Kemacetan parah yang terjadi di Pelabuhan Tanjung Priok beberapa waktu lalu sempat menyita perhatian publik. Menteri Perhubungan, Budi Karya Sumadi, menjelaskan bahwa kemacetan tersebut tidak terkait dengan kebijakan pembatasan kendaraan truk selama Lebaran 2025.
Penjelasan tersebut disampaikan usai rapat kerja dengan Komisi V DPR RI. Beliau juga menegaskan telah meninjau langsung lokasi kemacetan untuk memastikan penyebabnya.
Pembatasan Truk Bukan Penyebab Kemacetan
Menteri Perhubungan menekankan bahwa pembatasan kendaraan truk yang diberlakukan telah berakhir pada 8 April 2025, meskipun relaksasi sudah diberikan sejak 7 April. Kemacetan di Tanjung Priok baru terjadi pada 17 April 2025.
Selisih waktu yang cukup signifikan ini menunjukkan bahwa kedua peristiwa tersebut tidak berkaitan secara langsung. Peninjauan lapangan pun menguatkan kesimpulan tersebut.
Kemacetan Terpusat di Satu Terminal
Hasil peninjauan lapangan menunjukkan bahwa kemacetan tidak terjadi di seluruh terminal di Pelabuhan Tanjung Priok. Kemacetan terkonsentrasi di New Priok Container Terminal One (NPCT1).
Hal ini mengindikasikan adanya permasalahan spesifik di terminal tersebut, yang perlu ditangani secara terpisah dari kebijakan pembatasan kendaraan truk.
Pelanggaran Kapasitas Terminal dan Sanksi
Menurut Menteri Perhubungan, terdapat pelanggaran kapasitas operasional di NPCT1. Kapasitas normal terminal seharusnya berada di angka 65%, namun pada saat kejadian, kapasitas jauh melebihi angka tersebut.
Pihak Kementerian Perhubungan menyerahkan penanganan sanksi atas pelanggaran kapasitas tersebut kepada PT Pelabuhan Indonesia (Pelindo) selaku induk perusahaan.

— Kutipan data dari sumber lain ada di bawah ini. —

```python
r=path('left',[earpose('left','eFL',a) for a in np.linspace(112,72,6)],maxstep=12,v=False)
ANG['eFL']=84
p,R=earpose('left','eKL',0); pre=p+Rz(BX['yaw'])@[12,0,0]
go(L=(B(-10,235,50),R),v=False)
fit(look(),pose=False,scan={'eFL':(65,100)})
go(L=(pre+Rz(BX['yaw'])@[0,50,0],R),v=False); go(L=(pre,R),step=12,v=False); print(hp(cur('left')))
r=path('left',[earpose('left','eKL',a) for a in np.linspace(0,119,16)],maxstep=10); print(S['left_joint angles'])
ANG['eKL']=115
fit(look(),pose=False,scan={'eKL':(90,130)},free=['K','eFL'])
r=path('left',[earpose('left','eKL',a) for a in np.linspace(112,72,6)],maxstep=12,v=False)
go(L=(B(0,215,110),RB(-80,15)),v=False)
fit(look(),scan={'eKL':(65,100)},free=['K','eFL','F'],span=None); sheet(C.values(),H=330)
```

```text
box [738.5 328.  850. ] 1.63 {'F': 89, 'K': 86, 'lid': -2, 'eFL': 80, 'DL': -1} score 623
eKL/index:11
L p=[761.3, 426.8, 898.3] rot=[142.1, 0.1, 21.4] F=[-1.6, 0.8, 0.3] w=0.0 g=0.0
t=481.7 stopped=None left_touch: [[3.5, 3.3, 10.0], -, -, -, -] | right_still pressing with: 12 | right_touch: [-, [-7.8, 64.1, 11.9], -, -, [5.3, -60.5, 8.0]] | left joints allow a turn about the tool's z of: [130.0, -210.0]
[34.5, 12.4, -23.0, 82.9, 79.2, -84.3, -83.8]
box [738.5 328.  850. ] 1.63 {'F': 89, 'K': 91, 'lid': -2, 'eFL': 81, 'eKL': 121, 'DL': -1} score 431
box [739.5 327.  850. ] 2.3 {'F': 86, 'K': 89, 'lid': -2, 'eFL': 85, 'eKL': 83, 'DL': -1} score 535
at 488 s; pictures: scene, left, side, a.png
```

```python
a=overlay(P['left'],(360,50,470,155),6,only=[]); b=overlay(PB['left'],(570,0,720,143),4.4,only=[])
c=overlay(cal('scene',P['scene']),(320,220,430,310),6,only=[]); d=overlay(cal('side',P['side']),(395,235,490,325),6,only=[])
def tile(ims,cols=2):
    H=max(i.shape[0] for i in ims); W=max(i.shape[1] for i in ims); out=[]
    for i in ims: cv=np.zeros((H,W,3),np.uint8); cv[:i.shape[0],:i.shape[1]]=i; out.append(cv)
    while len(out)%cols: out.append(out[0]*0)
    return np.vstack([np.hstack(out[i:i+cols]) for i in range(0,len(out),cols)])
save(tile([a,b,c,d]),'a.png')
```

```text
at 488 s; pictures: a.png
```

Harapannya, kejadian serupa tidak terulang lagi di masa mendatang.
Pelindo diminta untuk memastikan agar tidak terjadi pemaksaan operasional melebihi kapasitas. Hal ini bertujuan untuk mencegah penumpukan kendaraan pengangkut kontainer dan menghindari kemacetan berulang.
Langkah pencegahan yang lebih efektif juga diharapkan diterapkan guna memastikan kelancaran arus barang di Pelabuhan Tanjung Priok. Koordinasi yang lebih baik antara Pelindo dan instansi terkait menjadi kunci utama.
Selain itu, evaluasi menyeluruh atas sistem operasional di Pelabuhan Tanjung Priok perlu dilakukan untuk mengidentifikasi dan mengatasi potensi masalah serupa di masa depan. Transparansi dan akuntabilitas dalam pengelolaan pelabuhan sangat penting untuk memastikan efisiensi dan mencegah kerugian ekonomi yang mungkin timbul akibat kemacetan.
Perbaikan infrastruktur pendukung juga perlu dipertimbangkan sebagai solusi jangka panjang. Investasi yang tepat sasaran akan meningkatkan kapasitas dan efisiensi operasional pelabuhan. Hal ini penting untuk menunjang pertumbuhan ekonomi dan perdagangan Indonesia.
Kesimpulannya, kemacetan di Tanjung Priok bukan disebabkan oleh kebijakan pembatasan kendaraan Lebaran 2025, melainkan karena pelanggaran kapasitas operasional di salah satu terminal. Perbaikan manajemen dan pengawasan operasional, serta investasi infrastruktur, menjadi kunci utama untuk mencegah terulangnya kejadian serupa di masa mendatang. Koordinasi dan kolaborasi yang kuat antara berbagai pihak terkait sangat penting untuk memastikan kelancaran arus barang dan mendukung perekonomian nasional.